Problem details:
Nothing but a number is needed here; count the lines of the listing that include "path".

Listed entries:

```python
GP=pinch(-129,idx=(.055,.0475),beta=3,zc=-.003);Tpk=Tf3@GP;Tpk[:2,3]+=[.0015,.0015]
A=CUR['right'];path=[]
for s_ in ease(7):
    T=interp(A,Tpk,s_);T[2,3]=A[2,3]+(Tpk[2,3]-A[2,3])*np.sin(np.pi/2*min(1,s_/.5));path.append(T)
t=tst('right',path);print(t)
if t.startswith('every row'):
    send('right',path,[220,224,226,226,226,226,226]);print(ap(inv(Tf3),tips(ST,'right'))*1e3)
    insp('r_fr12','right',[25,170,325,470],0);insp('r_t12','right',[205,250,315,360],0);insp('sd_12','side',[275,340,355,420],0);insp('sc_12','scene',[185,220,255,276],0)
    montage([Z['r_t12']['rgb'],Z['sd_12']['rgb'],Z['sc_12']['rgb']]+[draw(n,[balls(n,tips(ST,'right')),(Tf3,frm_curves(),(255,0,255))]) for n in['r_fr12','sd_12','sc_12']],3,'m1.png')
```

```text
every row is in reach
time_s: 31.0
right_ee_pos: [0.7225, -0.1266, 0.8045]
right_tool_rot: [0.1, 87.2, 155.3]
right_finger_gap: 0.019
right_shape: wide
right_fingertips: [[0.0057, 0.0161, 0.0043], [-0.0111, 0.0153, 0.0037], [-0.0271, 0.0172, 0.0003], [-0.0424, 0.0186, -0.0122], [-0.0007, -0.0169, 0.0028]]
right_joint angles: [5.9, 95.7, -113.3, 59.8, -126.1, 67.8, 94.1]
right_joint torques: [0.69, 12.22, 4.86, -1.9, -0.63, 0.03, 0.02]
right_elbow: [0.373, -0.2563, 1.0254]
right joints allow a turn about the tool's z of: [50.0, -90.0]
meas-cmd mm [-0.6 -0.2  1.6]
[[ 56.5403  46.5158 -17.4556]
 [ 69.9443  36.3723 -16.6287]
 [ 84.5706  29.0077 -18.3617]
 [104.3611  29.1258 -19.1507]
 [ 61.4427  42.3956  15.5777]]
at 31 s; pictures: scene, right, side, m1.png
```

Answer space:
4